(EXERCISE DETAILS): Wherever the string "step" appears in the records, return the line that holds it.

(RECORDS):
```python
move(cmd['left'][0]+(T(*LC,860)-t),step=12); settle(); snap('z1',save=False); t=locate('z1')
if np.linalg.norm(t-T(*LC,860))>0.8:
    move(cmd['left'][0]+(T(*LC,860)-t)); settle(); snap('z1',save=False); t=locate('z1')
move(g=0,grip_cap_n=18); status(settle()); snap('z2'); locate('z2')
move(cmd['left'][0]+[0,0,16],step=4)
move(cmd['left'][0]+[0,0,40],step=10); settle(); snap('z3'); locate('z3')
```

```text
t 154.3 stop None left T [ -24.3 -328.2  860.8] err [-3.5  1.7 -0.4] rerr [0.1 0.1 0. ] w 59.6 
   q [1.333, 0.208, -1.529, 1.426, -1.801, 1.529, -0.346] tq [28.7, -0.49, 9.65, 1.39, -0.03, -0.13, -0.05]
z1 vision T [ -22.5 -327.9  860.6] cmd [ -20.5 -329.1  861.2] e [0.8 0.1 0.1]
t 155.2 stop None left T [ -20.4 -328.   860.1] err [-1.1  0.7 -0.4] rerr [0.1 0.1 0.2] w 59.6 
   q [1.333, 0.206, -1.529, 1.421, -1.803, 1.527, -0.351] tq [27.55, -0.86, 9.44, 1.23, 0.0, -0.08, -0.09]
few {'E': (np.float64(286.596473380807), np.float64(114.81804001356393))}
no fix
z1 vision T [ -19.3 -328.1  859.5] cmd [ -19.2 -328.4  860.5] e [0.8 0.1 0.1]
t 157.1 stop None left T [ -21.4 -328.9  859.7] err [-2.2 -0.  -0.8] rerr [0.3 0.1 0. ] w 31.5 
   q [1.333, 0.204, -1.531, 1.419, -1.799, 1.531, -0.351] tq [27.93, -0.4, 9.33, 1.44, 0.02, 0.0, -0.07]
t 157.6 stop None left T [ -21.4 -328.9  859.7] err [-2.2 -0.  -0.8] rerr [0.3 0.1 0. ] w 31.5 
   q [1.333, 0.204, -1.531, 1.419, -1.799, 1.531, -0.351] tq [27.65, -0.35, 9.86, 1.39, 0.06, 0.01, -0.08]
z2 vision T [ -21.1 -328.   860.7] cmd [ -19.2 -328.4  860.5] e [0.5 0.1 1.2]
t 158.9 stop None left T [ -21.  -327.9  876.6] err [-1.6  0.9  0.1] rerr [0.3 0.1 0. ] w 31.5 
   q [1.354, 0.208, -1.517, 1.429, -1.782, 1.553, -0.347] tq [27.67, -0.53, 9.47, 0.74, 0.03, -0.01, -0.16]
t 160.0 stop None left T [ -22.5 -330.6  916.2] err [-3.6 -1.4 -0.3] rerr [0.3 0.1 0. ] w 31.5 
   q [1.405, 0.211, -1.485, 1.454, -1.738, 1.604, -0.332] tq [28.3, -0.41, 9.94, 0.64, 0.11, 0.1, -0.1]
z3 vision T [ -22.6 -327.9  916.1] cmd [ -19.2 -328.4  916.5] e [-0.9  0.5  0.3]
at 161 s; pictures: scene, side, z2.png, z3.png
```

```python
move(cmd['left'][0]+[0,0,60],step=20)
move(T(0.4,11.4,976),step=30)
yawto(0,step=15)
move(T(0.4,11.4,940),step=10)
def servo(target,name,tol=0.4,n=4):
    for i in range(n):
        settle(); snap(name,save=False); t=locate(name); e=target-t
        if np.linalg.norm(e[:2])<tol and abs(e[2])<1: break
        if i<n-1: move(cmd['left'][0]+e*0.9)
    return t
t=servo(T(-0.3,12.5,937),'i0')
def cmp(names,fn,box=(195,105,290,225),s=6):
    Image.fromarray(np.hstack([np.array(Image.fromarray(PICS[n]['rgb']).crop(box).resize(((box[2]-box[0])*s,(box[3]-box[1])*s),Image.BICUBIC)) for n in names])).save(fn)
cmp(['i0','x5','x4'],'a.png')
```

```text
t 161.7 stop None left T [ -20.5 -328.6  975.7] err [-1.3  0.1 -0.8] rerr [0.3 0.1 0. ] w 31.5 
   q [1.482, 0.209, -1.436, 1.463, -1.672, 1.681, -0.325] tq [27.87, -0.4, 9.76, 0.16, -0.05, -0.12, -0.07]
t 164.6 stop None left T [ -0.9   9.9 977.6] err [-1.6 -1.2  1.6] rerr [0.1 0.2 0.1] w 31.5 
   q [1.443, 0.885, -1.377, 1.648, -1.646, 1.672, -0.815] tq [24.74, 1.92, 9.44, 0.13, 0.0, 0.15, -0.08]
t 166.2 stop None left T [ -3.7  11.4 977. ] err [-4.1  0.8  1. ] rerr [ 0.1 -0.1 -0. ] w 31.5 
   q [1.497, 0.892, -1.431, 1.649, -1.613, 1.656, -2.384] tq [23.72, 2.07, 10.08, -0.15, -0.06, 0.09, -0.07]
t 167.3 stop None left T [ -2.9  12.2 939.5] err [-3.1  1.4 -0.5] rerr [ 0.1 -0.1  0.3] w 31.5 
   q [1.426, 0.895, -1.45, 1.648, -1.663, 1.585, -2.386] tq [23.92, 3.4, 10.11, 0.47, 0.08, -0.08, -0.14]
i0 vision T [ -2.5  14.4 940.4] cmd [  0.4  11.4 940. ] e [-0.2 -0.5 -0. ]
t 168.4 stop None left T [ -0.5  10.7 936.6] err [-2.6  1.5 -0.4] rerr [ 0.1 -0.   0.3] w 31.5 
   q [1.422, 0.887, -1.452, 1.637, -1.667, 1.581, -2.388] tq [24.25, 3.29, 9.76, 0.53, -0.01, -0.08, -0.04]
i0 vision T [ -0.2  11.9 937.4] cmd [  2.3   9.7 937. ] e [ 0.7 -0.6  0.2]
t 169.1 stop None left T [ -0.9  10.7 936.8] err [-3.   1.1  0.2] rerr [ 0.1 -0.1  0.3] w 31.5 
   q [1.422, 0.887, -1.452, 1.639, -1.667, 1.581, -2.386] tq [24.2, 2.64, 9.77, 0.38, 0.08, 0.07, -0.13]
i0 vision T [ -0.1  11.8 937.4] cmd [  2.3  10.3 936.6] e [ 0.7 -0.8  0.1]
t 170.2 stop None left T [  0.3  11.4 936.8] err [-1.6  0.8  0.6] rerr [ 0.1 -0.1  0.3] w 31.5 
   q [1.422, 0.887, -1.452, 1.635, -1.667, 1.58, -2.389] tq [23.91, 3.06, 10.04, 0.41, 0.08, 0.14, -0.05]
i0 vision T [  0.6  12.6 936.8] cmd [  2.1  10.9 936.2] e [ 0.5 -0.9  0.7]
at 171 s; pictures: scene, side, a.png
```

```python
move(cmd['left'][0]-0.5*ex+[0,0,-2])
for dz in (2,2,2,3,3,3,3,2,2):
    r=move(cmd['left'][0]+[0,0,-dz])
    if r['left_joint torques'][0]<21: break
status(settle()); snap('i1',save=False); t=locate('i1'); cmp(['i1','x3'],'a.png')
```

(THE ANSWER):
move(cmd['left'][0]+(T(*LC,860)-t),step=12); settle(); snap('z1',save=False); t=locate('z1')
move(cmd['left'][0]+[0,0,16],step=4)
move(cmd['left'][0]+[0,0,40],step=10); settle(); snap('z3'); locate('z3')
move(cmd['left'][0]+[0,0,60],step=20)
move(T(0.4,11.4,976),step=30)
yawto(0,step=15)
move(T(0.4,11.4,940),step=10)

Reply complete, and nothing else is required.